Business Groups Sue U.S. Government Over Tax-Inversion Rules. Wall Street Journal.

The case was likely filed in Texas for two reasons, said Patrick Smith, a lawyer at Ivins, Phillips & Barker in Washington. A 2015 precedent in the District of Columbia Circuit Court of Appeals made it harder to bring challenges to stop tax regulations before they are applied to specific taxpayers. Additionally, Texas is in the Fifth U.S. Circuit Court of Appeals, which has shown a willingness to invalidate regulations and other administrative actions.

Even if the government loses in the Fifth Circuit, the conflict with the D.C. Circuit precedent would give the administration an opening to take the case to the Supreme Court, said Mr. Smith, who isn't involved in the case. The government will also likely challenge the plaintiffs’ standing to sue.

“On the merits, the challengers have a very strong case,” Mr. Smith said. “Don’t expect any decision on the merits for quite some time.”

U.S. Chamber of Commerce Files Suit Challenging Inversion Regs. Tax Notes.

Assuming the plaintiffs could reach the merits -- by no means a given -- Patrick J. Smith of Ivins, Phillips & Barker Chtd. thought that they had a compelling case.

"The statutory provision itself has rules that are based on the existence of a plan. The multiple acquisition rule is not based on the existence of the plan. It's a strong argument," Smith said, also citing the rules under section 7874(c)(3), which hold that if a foreign corporation acquires directly or indirectly substantially all of the properties of a domestic corporation or partnership during the four-year period beginning on the date that is two years before the ownership requirements of subsection (a)(2)(B)(ii) are met, such actions shall be treated as being under a plan. Together, the two rules imply that a series of transactions not part of a plan are beyond the authority of Treasury to regulate, he added.

Altera Corp. v. Commissioner, 145 T.C. No. 3 (2015), also showed that the traditional view of the IRS that notice and comment procedures don't apply to regs was wrong, a holding that weighs in the plaintiffs' favor, Smith argued.
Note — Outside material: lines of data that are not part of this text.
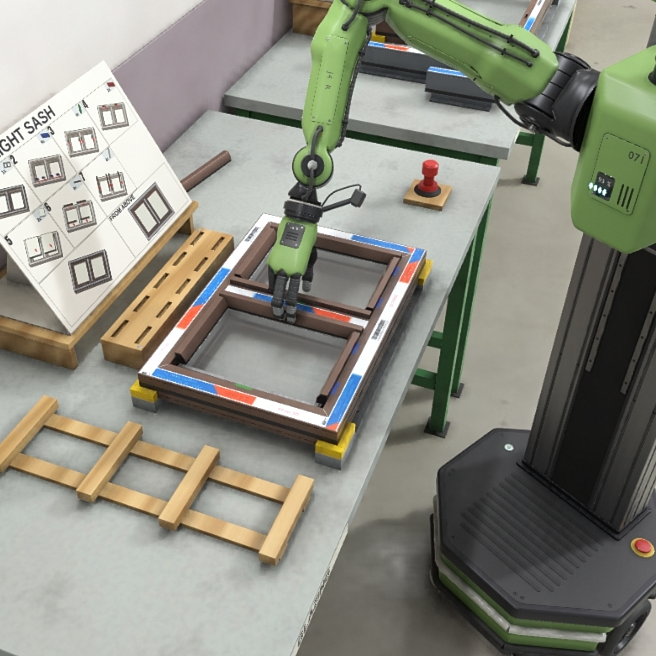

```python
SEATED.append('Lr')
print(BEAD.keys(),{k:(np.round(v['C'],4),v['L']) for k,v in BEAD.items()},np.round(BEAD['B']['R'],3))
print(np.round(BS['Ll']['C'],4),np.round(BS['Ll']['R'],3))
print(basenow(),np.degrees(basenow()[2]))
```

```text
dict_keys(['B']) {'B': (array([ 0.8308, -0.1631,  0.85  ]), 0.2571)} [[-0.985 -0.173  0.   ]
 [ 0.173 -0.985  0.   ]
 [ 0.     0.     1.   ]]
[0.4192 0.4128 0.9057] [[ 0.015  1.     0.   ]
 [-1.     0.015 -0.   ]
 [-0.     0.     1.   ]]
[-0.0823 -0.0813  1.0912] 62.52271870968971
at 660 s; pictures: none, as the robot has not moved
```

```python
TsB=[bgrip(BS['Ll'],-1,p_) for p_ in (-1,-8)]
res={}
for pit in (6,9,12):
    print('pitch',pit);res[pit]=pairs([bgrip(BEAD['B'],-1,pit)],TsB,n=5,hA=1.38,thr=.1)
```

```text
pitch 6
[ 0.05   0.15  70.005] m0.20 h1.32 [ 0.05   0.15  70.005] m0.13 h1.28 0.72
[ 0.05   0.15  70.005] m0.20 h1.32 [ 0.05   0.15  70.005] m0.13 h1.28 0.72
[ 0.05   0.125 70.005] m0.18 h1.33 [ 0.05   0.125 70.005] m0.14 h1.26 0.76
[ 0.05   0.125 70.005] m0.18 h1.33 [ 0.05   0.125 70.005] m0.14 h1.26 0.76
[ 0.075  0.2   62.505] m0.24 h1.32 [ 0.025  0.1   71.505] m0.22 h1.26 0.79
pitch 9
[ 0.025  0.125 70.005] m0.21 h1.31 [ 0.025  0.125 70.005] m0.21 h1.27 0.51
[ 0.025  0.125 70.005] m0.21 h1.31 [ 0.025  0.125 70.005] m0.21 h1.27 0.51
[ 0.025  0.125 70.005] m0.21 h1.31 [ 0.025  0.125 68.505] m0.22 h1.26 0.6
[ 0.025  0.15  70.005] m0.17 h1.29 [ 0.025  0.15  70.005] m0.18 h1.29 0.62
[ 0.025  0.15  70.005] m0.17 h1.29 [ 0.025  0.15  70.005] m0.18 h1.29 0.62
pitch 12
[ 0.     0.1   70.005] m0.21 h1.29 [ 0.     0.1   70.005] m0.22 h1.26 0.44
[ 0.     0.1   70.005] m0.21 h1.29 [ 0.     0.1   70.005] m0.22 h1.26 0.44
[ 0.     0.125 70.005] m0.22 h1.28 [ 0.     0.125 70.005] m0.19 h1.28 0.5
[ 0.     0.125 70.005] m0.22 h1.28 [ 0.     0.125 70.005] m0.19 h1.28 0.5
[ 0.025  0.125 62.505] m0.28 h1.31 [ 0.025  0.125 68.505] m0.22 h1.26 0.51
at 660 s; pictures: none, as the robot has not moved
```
In Altera, the Tax Court held that a 2003 final Treasury rule requiring participants in qualified cost-sharing arrangements to share stock-based compensation costs to achieve an arm's-length result is arbitrary and capricious and therefore invalid. The case is being appealed to the Ninth Circuit.

Filing the suit in the U.S. District Court for the Western District of Texas was no accident, according to Smith, even though traditionally suits challenging agency regulations have been filed in the District of Columbia.

The D.C. Circuit held in Florida Bankers Association v. Treasury, No. 14-5036 (D.C. Cir. 2015), that a suit by two bankers associations challenging a regulation that imposed a penalty on banks that fail to report to the IRS interest paid to specific foreign account holders is barred by the Anti-Injunction Act (AIA). The AIA provides that "no suit for the purpose of restraining the assessment or collection of any tax shall be maintained in any court by any person, whether or not such person is the person against whom such tax was assessed."

"Because of Florida Bankers, any suit that's brought challenging IRS regulations . . . is not going to be brought in D.C., as long as that case is on the books," Smith said. He added that Texas presented a more agreeable jurisdiction for the plaintiffs because of the Fifth Circuit's recent decision in Texas v. United States, No. 15-40238 (5th Cir. 2015), which was upheld on a 4-4 split at the Supreme Court, affirming a Texas district court's decision to issue a preliminary injunction against an executive action that would have granted deferred action to illegal immigrants. Texas's stature as a popular place to challenge regs would not be limited to the immigration context, Smith said.

Despite the location of the filing, Smith predicted significant procedural hurdles that the plaintiffs would have to clear before the court can consider the merits of the case. He said he expects the government to file a motion to dismiss based on the AIA and a lack of standing among the chamber's members and that it will argue that the interests between the members and the regs are too speculative and remote.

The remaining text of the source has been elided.